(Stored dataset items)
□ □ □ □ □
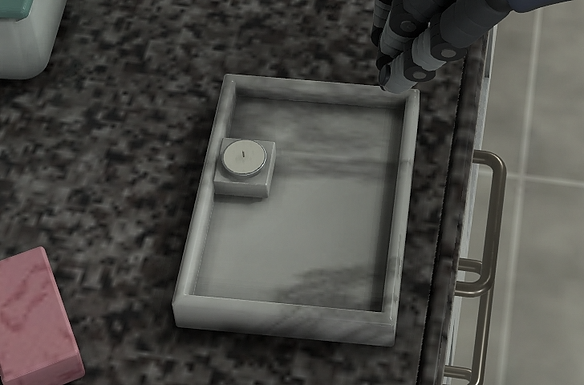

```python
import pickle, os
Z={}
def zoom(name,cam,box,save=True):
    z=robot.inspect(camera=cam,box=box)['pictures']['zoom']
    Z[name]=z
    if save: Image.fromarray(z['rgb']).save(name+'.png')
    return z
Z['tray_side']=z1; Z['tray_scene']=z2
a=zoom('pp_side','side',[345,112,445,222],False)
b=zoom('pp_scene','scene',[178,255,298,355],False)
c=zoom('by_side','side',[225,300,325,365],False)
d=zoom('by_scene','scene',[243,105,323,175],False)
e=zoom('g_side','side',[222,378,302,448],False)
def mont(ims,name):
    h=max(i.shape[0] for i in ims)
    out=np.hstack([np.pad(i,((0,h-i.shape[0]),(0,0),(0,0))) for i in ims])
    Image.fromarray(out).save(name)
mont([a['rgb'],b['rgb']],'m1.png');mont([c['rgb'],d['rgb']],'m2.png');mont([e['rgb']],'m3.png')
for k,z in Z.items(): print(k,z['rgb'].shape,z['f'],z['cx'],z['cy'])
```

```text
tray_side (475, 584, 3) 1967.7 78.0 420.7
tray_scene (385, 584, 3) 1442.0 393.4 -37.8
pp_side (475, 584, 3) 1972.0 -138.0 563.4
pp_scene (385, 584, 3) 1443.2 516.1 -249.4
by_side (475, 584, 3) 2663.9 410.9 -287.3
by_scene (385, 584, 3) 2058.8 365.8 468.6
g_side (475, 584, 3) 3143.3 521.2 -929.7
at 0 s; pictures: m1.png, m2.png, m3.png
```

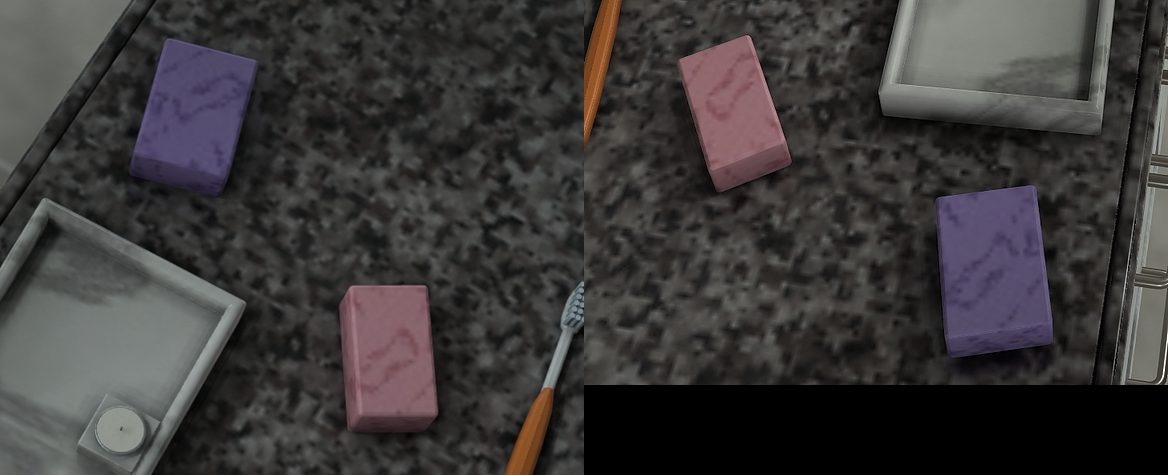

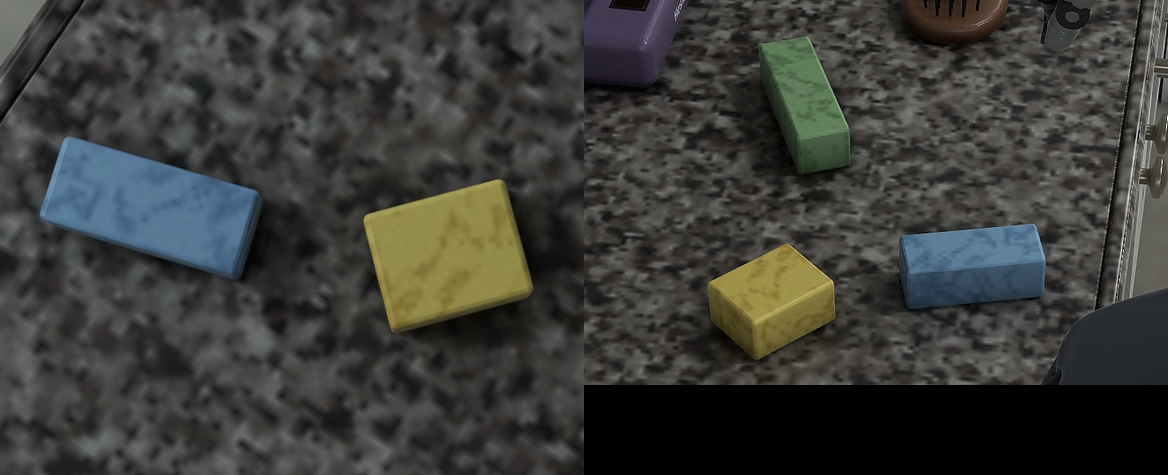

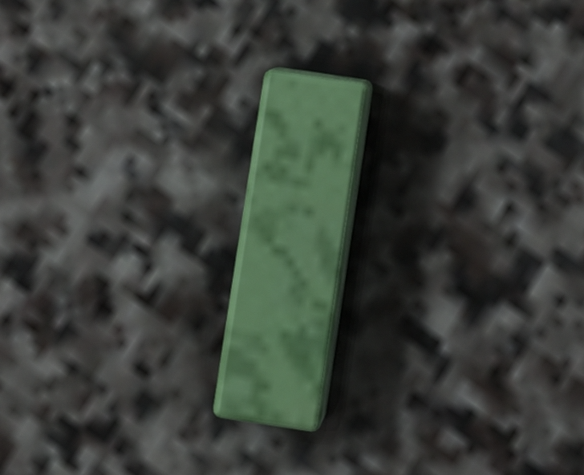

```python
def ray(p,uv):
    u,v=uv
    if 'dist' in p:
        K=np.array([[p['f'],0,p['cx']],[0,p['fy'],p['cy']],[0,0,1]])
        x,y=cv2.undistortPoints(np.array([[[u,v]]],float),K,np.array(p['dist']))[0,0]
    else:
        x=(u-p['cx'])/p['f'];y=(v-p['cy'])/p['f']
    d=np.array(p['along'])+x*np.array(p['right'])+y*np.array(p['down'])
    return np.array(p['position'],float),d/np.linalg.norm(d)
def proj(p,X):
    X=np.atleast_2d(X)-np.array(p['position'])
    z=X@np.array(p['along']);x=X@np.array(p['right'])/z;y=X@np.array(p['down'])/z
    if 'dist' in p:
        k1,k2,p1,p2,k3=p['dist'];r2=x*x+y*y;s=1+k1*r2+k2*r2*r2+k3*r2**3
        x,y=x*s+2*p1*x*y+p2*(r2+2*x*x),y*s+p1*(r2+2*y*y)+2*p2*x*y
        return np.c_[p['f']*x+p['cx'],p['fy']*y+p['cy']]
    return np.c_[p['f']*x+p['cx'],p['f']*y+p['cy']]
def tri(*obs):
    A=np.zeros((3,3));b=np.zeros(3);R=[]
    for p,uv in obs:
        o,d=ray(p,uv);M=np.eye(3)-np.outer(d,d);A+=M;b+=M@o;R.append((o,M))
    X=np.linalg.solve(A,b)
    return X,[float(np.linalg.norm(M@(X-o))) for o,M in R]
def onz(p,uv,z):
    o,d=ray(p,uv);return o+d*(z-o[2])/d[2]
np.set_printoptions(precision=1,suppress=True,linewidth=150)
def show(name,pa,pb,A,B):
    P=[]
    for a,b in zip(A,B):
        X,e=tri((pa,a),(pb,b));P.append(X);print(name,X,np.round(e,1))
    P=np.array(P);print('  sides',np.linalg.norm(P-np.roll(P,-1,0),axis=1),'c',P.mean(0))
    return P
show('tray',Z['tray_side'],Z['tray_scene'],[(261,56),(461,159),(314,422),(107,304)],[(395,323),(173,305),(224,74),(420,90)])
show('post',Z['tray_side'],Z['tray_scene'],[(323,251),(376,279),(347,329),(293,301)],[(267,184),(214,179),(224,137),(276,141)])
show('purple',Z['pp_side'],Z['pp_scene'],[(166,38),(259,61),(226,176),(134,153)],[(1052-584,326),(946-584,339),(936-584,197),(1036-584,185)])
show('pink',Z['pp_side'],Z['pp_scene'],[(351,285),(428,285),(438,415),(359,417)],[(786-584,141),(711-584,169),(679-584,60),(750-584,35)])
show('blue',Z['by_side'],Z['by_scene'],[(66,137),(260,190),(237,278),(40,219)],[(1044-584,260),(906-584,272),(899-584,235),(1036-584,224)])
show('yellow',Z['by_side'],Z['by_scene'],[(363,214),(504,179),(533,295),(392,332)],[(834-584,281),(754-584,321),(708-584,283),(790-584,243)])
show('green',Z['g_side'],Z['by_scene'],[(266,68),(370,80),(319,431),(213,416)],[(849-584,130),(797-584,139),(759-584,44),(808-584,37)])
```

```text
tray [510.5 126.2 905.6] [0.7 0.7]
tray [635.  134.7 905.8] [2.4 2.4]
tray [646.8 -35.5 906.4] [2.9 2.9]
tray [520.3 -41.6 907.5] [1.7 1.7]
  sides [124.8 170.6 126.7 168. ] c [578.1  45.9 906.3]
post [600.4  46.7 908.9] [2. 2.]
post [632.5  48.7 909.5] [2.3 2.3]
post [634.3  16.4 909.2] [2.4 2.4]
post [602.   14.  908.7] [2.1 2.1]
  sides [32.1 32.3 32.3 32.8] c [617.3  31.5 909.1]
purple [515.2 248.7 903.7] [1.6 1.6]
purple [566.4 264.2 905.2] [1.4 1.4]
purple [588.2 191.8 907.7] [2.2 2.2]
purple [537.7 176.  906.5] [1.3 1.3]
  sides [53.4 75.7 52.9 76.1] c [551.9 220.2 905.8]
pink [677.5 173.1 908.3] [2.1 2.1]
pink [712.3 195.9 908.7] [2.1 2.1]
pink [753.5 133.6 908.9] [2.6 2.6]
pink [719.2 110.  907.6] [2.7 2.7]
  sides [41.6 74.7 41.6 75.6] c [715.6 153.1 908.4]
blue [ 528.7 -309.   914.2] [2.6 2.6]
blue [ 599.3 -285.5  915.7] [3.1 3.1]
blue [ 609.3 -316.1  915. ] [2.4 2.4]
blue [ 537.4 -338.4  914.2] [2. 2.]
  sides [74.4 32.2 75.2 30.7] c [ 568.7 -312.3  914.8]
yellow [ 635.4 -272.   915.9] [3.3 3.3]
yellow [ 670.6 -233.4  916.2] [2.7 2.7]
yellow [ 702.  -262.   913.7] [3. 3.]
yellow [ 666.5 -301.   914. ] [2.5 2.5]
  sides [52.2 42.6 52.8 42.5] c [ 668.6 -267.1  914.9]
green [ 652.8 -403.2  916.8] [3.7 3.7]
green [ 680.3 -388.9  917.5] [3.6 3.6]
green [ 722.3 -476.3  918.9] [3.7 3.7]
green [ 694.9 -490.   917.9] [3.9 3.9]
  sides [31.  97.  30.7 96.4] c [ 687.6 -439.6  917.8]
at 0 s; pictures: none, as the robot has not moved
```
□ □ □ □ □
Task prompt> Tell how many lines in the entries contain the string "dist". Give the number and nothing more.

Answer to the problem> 4